Fiorina Brushes Off Concerns That Her Immigration Stance Will Bother Latino Voters

This weekend, on Fox News Sunday with Chris Wallace, California senatorial candidate Carly Fiorina indicated that she’s not very worried about the effect that her support of Arizona’s immigration law, SB-1070, will have on her relationship with Latino voters. Fiorina instead pointed out that she has received a “large number” of endorsements from the Latino community and that the Latinos she has talked to have suggested that the immigration debate boils down to “criminals crossing the border”:

WALLACE: On illegal immigration, you support the Arizona crackdown — the new law in Arizona. What do you say to those Latino voters — and that’s a big voting bloc in California who say this is going to lead to racial profiling?
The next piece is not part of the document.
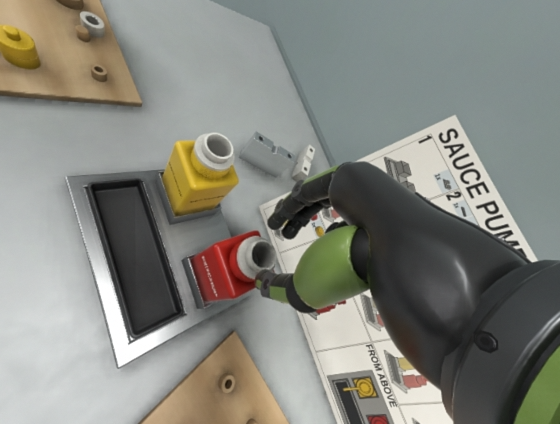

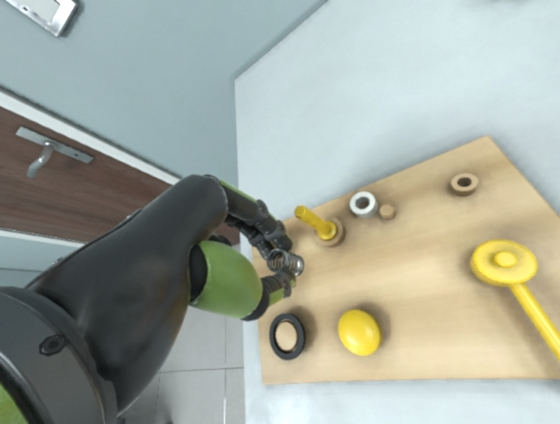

FIORINA: I am very proud of the large number of Hispanic endorsements I’ve received. When I talk with member of the Latino community…what they say to me is, you know what, this is a question of criminals crossing the border. The truth is this: the federal government isn’t doing its job. It’s the federal goverment’s job to secure the border. The Obama administration has defunded securing the border. And while Barbara Boxer stands up and challenges the constitutionality of the Arizona law and villifies the people of Arizona, what she should be doing — what I’d be doing — is figuratively standing on the President’s desk and saying “Mr. President, the federal government needs to do its job and secure the border.”

Watch it:

However, now that the GOP primaries are over, Fiorina may want to take a closer look. While the nation as a whole is largely divided on SB-1070, Latino voters overwhelmingly oppose it. Polling by the Associated Press and Univision revealed that 66 percent of Latino voters think the Arizona law “goes too far in dealing with the issue of undocumented immigrants” and 73 percent think it should be a minor offense, rather than a serious criminal offense, to enter and remain in the United States without proper documentation. Meanwhile, 86 percent favor providing undocumented immigrants with a path to legalization. Fiorina has stated that “[i]t isn’t time to have that conversation” on legalizing immigrants through comprehensive immigration reform.

Fiorina has instead maintained that “You don’t need comprehensive immigration reform to secure the border.” Yet, contrary to what she suggested on Fox News Sunday, the Obama administration has actually spent more on immigration enforcement and border security than the previous administration. Spending for U.S. Immigration and Customs Enforcement (ICE) and U.S. Customs and Border Protection (CBP) increased from fiscal year 2002, at almost $7.5 billion, to fiscal year 2010 over $17 billion. Even during a year of cutbacks, the San Francisco Chronicle reported that “DHS escaped the budgeting process unscathed” in 2011. In February, the Department of Homeland Security unveiled a $56.3 billion budget for 2011 for which immigration enforcement and securing the southwest border are two of the its main components. Given that crime statistics reveal that the border is already reportedly “safer now than it’s ever been,” Fiorina would probably “figuratively” look a little silly standing on President Obama’s desk screaming about it.

In terms of the “large number of Hispanic endorsements” that Fiorina boasts of, Wonk Room could only identify one Latino group on her website, Hispanic 100, and less than a handful of Latino local elected officials who have come out in support of her candidacy. Her opponent, Sen. Barbara Boxer (D-CA), has so far been endorsed by the United Farm Workers of America (UFW), the Mexican American Bar Association (MABA), and the Chicano Democratic Association (San Diego), along with several Latino officials on the local and state level.